09 May Microfluidic Human Neurovascular‑Unit Chip Illuminates How HSV‑1 Triggers Brain Barrier Failure

Herpes simplex virus type 1 (HSV‑1) remains the leading cause of sporadic viral encephalitis, killing a third of patients even when acyclovir is given promptly and leaving most survivors with lasting neurological damage. Why the virus wreaks such selective havoc inside the human brain has long puzzled clinicians, because classic animal or two‑dimensional cell models cannot fully mirror the tightly knit partnership between brain vessels and parenchyma. A recent article published in Nature Communications employed microfluidics technology and built a miniaturised, living copy of the human neurovascular unit (NVU) on a microfluidic chip. 

“In this work, we microengineered a new in vitro 3D NVU model that allows to reconstitute the BBB interface and NVU structure by co-culturing brain endothelial cells, microglia, astrocytes and neurons in a biomimetic brain microenvironment. This model can not only emulate the features of NVU in normal condition but also enables to monitor the multi-stage intercellular interactions in pathological condition dynamically, such as the responses of peripheral immune cells and microglia. “, the authors explained.

They layered primary brain micro‑vascular endothelial cells above a porous membrane in the microfluidic device, then embedded human astrocytes, neurons and microglia in three‑dimensional Matrigel channels below, recreating an in‑vitro blood–brain barrier that resists 4 kDa dextran leakage and shows aquaporin‑4‑positive astrocytic end‑feet—hallmarks of an intact NVU.

When HSV‑1 was delivered exclusively to the “brain side”, the virus bloomed in glia and neurons but spared the endothelial frontier.
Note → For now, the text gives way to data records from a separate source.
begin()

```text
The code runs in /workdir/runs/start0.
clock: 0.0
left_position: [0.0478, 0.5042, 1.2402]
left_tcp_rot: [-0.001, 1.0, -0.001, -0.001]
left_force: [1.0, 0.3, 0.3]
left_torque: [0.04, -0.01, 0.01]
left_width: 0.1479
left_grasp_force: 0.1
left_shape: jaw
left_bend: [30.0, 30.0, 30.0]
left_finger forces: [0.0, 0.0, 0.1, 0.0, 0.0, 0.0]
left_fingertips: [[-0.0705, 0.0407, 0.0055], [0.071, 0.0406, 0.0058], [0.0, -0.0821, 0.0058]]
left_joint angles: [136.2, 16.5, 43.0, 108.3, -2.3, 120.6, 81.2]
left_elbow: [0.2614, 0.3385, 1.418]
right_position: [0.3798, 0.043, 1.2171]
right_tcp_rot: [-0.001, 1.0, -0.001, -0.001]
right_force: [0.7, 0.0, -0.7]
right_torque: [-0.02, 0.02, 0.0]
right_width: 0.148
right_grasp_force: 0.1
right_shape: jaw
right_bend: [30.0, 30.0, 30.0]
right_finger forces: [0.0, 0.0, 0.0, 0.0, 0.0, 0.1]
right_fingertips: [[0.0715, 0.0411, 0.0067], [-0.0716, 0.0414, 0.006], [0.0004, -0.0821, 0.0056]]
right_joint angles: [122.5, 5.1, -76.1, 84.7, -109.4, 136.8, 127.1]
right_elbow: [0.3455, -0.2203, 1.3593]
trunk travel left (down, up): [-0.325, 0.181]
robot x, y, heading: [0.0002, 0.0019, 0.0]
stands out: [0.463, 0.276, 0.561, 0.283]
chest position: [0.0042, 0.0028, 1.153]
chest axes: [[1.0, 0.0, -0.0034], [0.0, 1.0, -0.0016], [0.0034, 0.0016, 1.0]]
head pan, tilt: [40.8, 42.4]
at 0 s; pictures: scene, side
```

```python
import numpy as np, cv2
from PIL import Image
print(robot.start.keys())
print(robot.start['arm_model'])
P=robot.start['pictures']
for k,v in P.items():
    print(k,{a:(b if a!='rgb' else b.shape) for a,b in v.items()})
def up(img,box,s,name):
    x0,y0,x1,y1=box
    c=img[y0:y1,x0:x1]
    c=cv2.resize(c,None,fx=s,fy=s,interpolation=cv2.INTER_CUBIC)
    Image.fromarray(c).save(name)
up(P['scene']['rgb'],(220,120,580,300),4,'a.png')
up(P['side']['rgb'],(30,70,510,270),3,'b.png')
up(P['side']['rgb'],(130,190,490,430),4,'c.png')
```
Damage nevertheless rippled back across the barrier: VE‑cadherin vanished from endothelial junctions, dextran permeability rose, and lactate‑dehydrogenase levels climbed in both compartments, capturing the vascular dysfunction reported in patient autopsy series. Dying neurons released the inflammatory signals IL‑1β, IL‑6, TNF‑α, CXCL1 and IFN‑β, while RFP‑labelled microglia streamed through trapezoidal migration channels toward the infected core, mirroring the innate immune infiltration seen in vivo.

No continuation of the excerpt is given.